Ethiopian Electric Utility announced a revised electricity tariff enforceable since December 2018 scraping the old one. “The electricity revision was made based on the outcome of a study that hints the need to rehabilitate the electricity infrastructure, boost rural electric access coverage and improve service delivery supported by technology and taking in to account the current electricity price hike on regional and global levels as the utility could not be able to meet the societies’ energy demand with the current tariff it charges to consumers’’, reads the utility’s statement.
The utility made the tariff change at an increasing rate to all categories except for the lower energy consumers (<=50kwh) who are allowed to continue paying with the old tariff scale. As per the utility,” the consumers are expected to cover 25 percent of the cost of energy production (equivalent to the cost of energy production 12 years ago), the government covering 75 percent of the cost of the current energy production”. From the tariff scheme announced, however, one could note that the tariff is set at an increasing rate (non-flat) depending on the energy consumption levels. It is clearly visible that higher energy consumers are charged higher rates (against the fair tariff setting principles) that seems to cross subsidize the lower energy consumers.
It is too early to make a complete analysis of the tariff implications as the whole tariff scheme is not yet publicized. What is apparent right now is that the revised tariff will not still reflect the true cost of energy production, transmission, distribution and sales.
- How much is the cross subsidy? And how much is the government subsidy?
- What impact would the new tariff play on the investment decisions of the energy and power sectors?
- What impact would the new tariff play on the overall none energy sectors’ investment decisions?
- How much would the revenue gained from the new tariff help the utility meet its objectives?
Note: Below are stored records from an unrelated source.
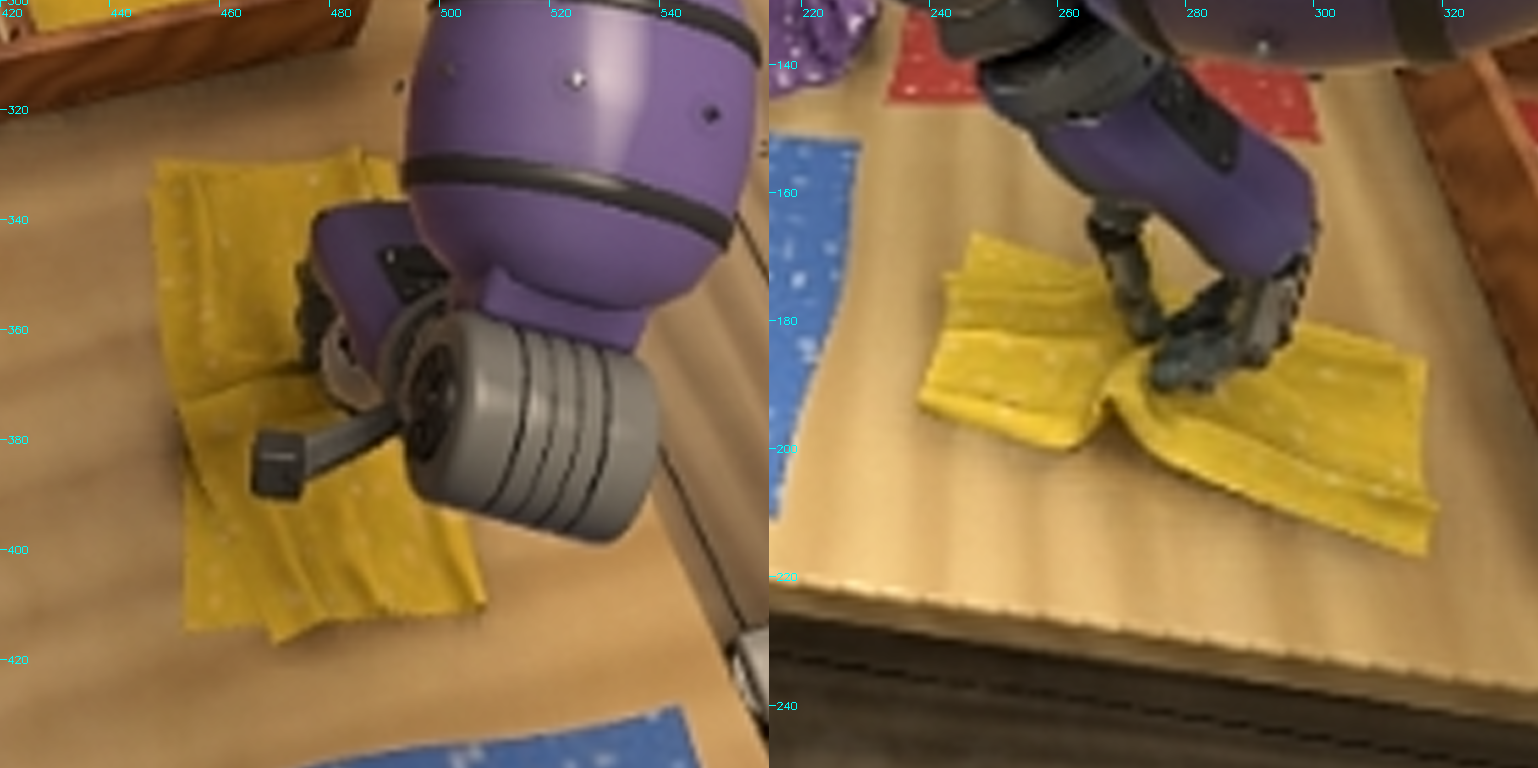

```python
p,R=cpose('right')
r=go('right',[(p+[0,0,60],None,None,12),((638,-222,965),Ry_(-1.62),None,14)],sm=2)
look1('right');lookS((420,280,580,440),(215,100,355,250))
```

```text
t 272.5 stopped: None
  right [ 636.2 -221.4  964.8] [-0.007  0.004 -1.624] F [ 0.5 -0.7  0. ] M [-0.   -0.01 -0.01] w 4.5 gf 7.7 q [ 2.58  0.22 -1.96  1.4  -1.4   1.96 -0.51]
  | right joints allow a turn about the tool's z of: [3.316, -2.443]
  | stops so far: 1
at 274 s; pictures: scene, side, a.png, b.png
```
- How do consumers see the tariff revision?
- Who should set electricity tariffs in Ethiopia?
Theoretically, tariff setting is guided by objectives and desirable characteristics (highlighted below). In the upcoming analysis, I will dive deep and come up with answers to the questions posed here and provide additional insights. Keep visiting the site!
Objectives of a tariff
Like other commodities, electrical energy is also sold at such a rate so that it not only returns the cost but also earns reasonable profit. Therefore, a tariff should include the following items.
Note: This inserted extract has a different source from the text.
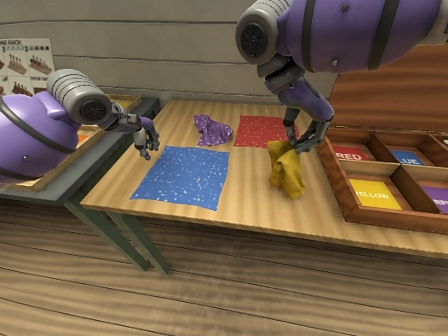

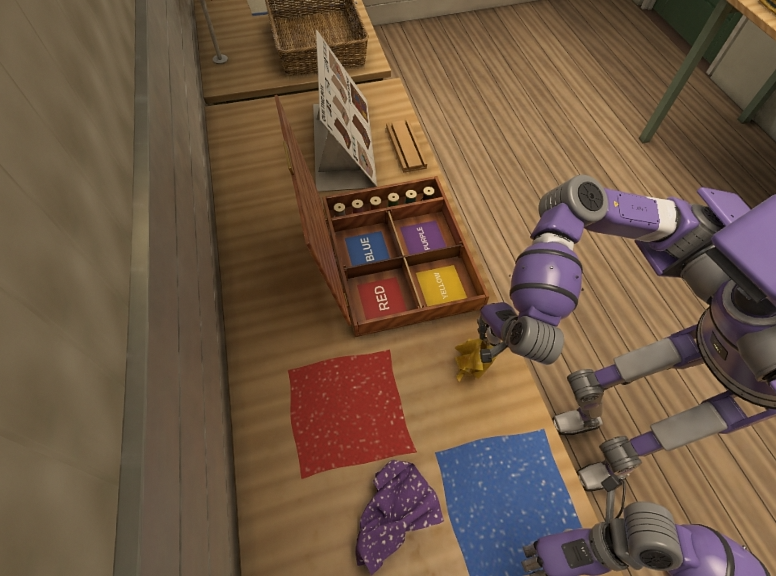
- Recovery of cost of producing electrical energy at the power station.
- Recovery of cost on the capital investment in transmission and distribution systems.
- Recovery of cost of operation and maintenance of supply of electrical energy e.g., metering equipment, billing etc.
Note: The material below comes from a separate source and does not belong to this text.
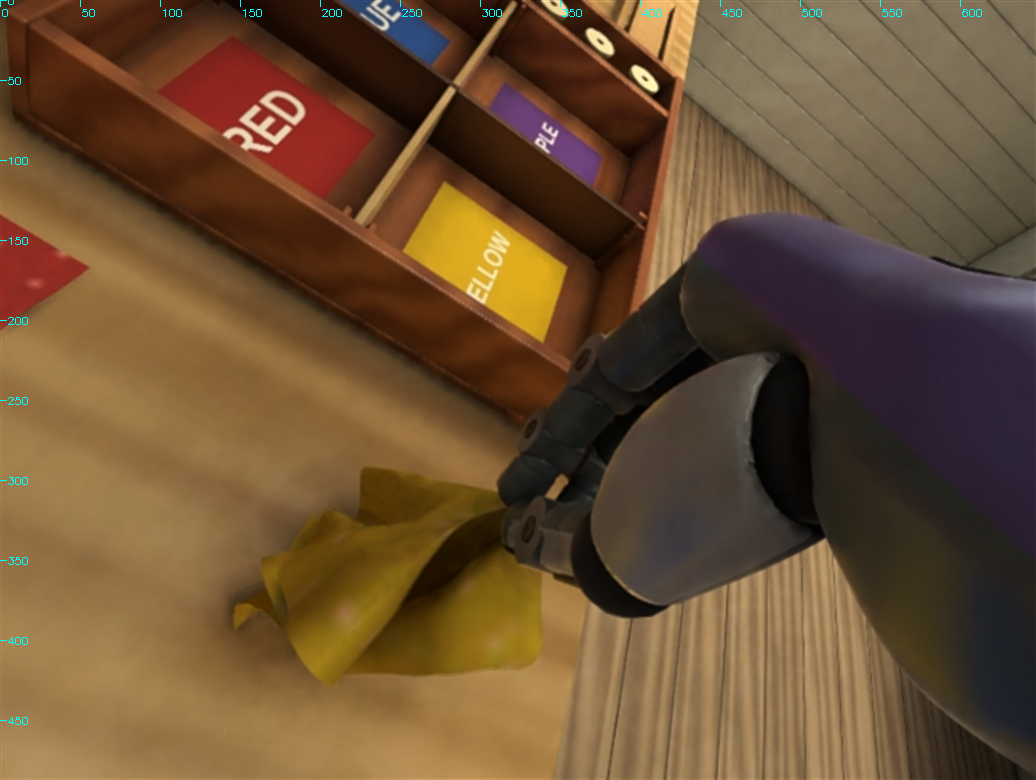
- A suitable profit on the capital investment.
Desirable Characteristics of a Tariff:
- The tariff should be such that it ensures the proper return from each consumer. In other words, the total receipts from the consumers must be equal to the cost of producing and supplying electrical energy plus reasonable profit. This will enable the electric supply company to ensure continuous and reliable service to the consumers.
- The tariff must be fair so that different types of consumers are satisfied with the rate of charge of electrical energy. Thus a big consumer should be charged at a lower rate than a small consumer. It is because increased energy consumption spreads the fixed charges over a greater number of units, thus reducing the overall cost of producing electrical energy. Similarly, a consumer whose load conditions do not deviate much from the ideal (i.e., nonvariable) should be charged at a lower rate than the one whose load conditions change appreciably from the ideal. In a country like Ethiopia, the tariff should also be designed in a way that protects the lower income groups/lower energy consumers with a direct subsidy from the government or cross subsidizing them by the higher electricity consumers
- The tariff should be simple so that an ordinary consumer can easily understand it. A complicated tariff may cause an opposition from the public which is generally distrustful of supply companies.
- The profit element in the tariff should be reasonable. An electric supply company like the case in Ethiopia is a public utility company and generally enjoys the benefits of monopoly. Therefore, the investment is relatively safe due to non-competition in the market. This calls for the profit to be restricted to less than10% or so per annum.
- The tariff should be attractive so that a large number of consumers are encouraged to use electrical energy. Efforts should be made to fix the tariff in such a way so that consumers can pay easily.